VWO and other emerging market equities also benefit from an expensive dollar / cheap foreign currency prices. From looking at Fed data , and JPMorgan Chase ( JPM ) data , it seems that these are currently 10% higher than their historical averages, but there is a lot of volatility in these figures.
If prices normalize, emerging market equity investors could see up to double-digit capital gains. Lower Fed interest rates would likely cause prices to normalize, by decreasing demand for dollar-denominated financial assets, but this seems incredibly unlikely in the short-term, as per Fed guidance.
Notwithstanding the above, the cheap price and valuation of VWO and other emerging market equities could lead to significant capital gains moving forward, and is an important benefit for shareholders.
Growth Prospects
Cheap stocks are sometimes slow-growth stocks, but that is mostly not the case for emerging market stocks. VWO's underlying holdings have seen annual earnings growth of 14.0% these past few years, a strong rate, although a bit lower than the 18.3% of the S&P 500.
Growth for VWO:
Growth for the S&P 500:
Emerging market equities, as a whole, have / are likely to benefit from high economic growth . Chinese stocks have benefitted from the government's pivot back to tech , while TSM benefitted from higher demand for chips .

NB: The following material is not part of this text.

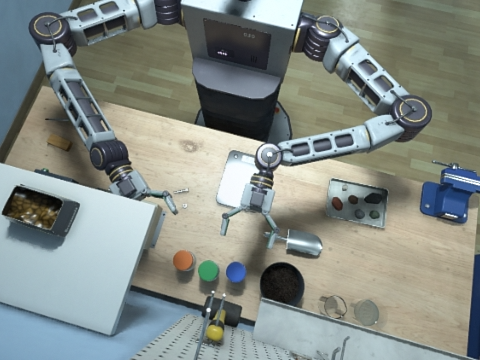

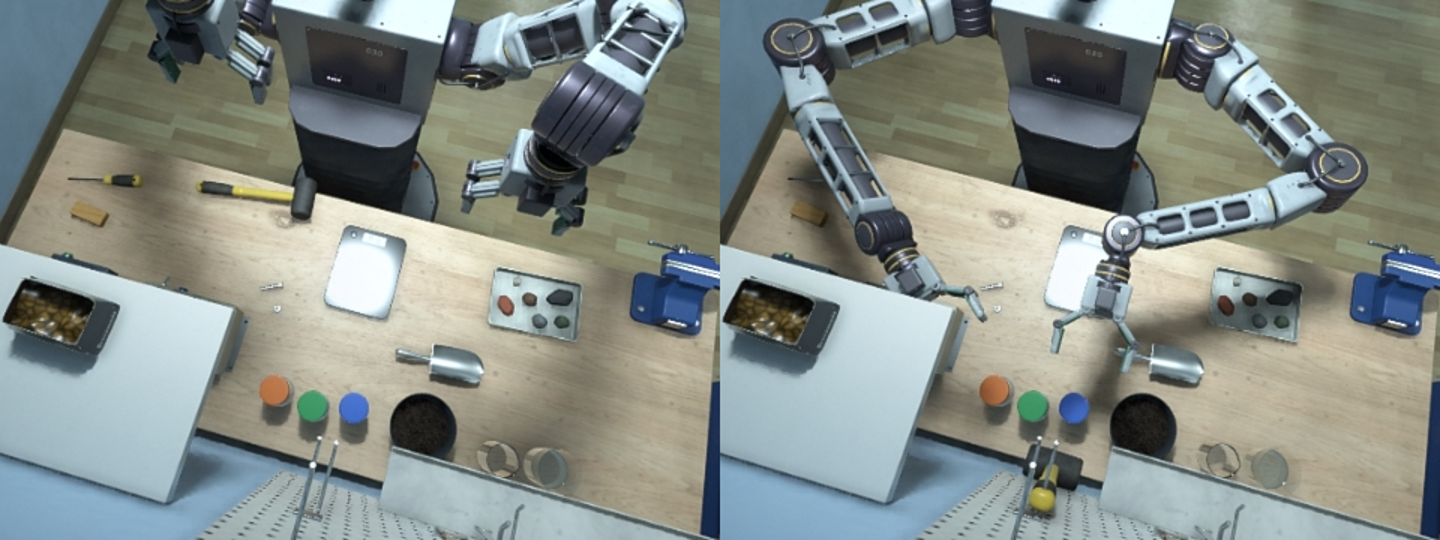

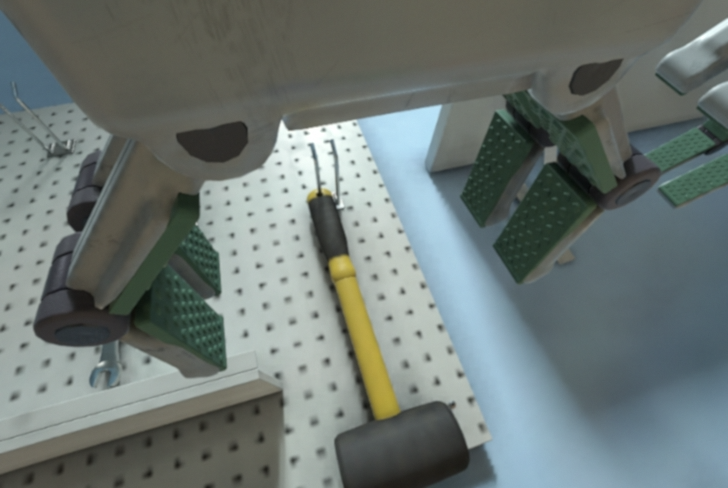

VWO's good growth prospects are something of a benefit for shareholders, especially insofar as these are somewhat misaligned with the fund's valuation. VWO trades with a large discount, but growth is only moderately below-average. Under these conditions, the fund's valuation gap could narrow, but the same would not be true if growth was stagnating, or earnings decreasing.
Conclusion
Emerging market equities currently offer investors very cheap prices and valuations, with good growth prospects. On the other hand, momentum is weak, and catalysts few. Vanguard FTSE Emerging Markets Index Fund ETF Shares is one of the largest, most well-known emerging market equity ETFs in the market, with the same characteristics of its underlying holdings.